ARSTIDIR LIFSINS / HELRUNAR – Fragments. A Mythological Excavation
- by J. Nepper
- Posted on 12-07-2013
This split LP/CD by Arstidir Lifsins and Helrunar is a beautiful piece of introspective and philosophical music. Both bands have contributed one long and epic track each to this release, but whereas Arstidir Lifsins taps into old norse mythology Helrunar leans toward some of the ideas and themes set forth in Homer`s "Odyssey".
The song "Vindsvalarmal" by Arstidir Lifsins is a moving, melancholic, grand and sweeping piece of work that clocks in at 20 minutes. Everything from the downright sad-sounding introduction to the spoken words scattered throughout the song and further on to the aggressive outbursts fit and blend perfectly together, which leaves us with one breathtaking musical journey through the pagan heartlands of mind and body that I am only all too eager to take part in. Don`t come running and tell me that those clean-sounding chants or the mellow guitar-parts or even the string arrangements don`t move you you in some way. Yeah, I figured as much. There`s something deep, bombastic, atmospheric and haunting about "Vindsvalarmal" that keeps lingering in my mind after having listened to it and that is most definitely a good thing. A highly recommended listening experience for those of you who are open-minded.
"Baldr ok Iss" by Helrunar didn`t do that much for me when they released it back in 2007 and I haven`t really bothered to check up on those guys since then, but maybe I should have, because their side of this split release, which consists of the song "Wein Für Polyphem", is a well-composed and nicely arranged song that is quite moving in its own way.
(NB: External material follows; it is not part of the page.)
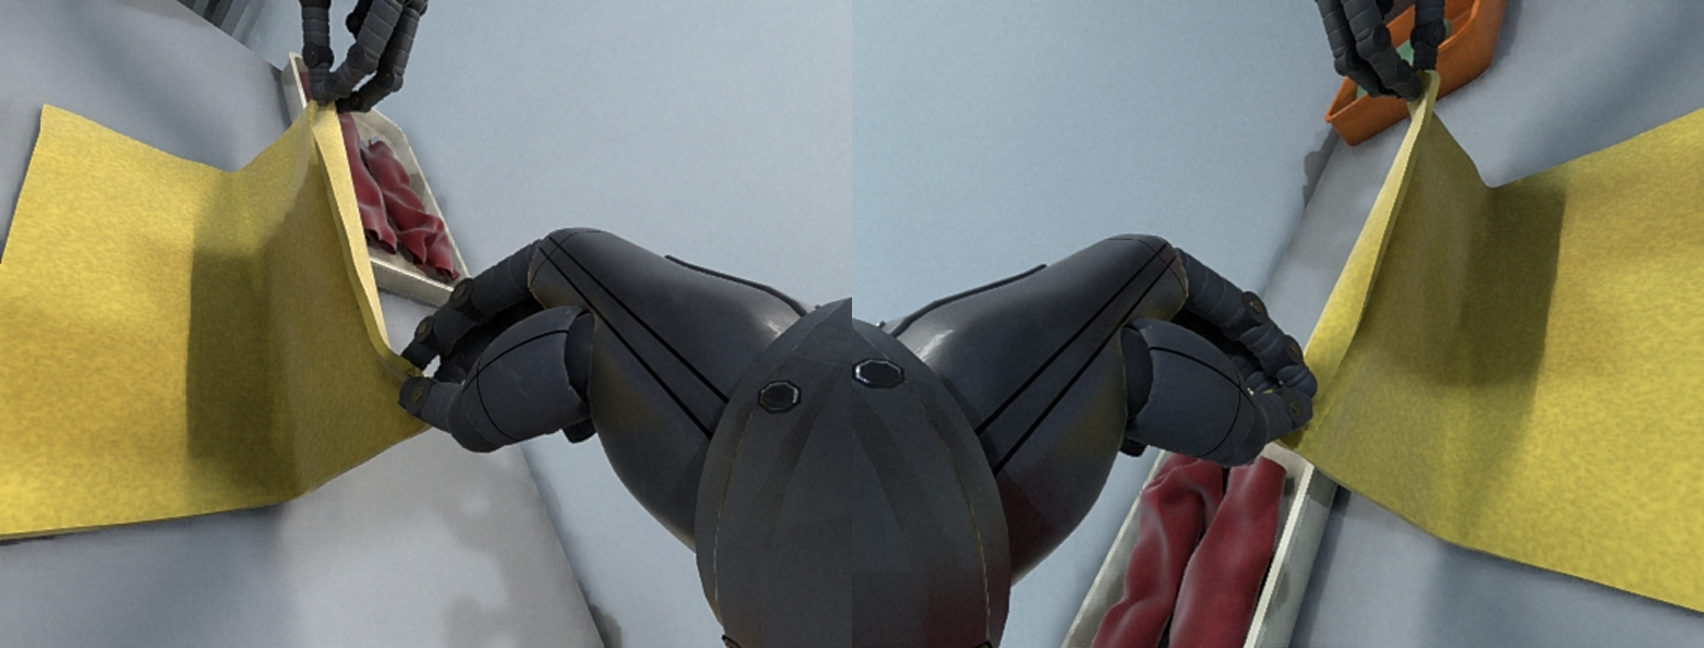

It`s not as good as "Vindsvalarmal" by Arstidir Lifsins, but still, it`s a very cool track. It`s slightly more hypnotic and aggressive compared to "Vindsvalarmal" and yet it retains that same sense of having some depth and substance to it as the aforementioned piece. It sounds much more rooted in (black) metal as opposed to Arstidir Lifsins, which comes across as a little more folky sounding than Helrunar, but I must stress that these two bands complement each other because they each have a sound and identity of their own, which is a hell of a lot more than I can say about so many other bands out there.
All in all this is a very good release and I hope that people will pick up on this, because it certainly deserves a wide audience in my opinion. Neither of the two bands are predictable nor do their musical experiments and mixing of genres overshadow the fact that they`re damn good songwriters and arrangers that are able to make their songs flow beautifully. Like I said, this is a highly recommended release.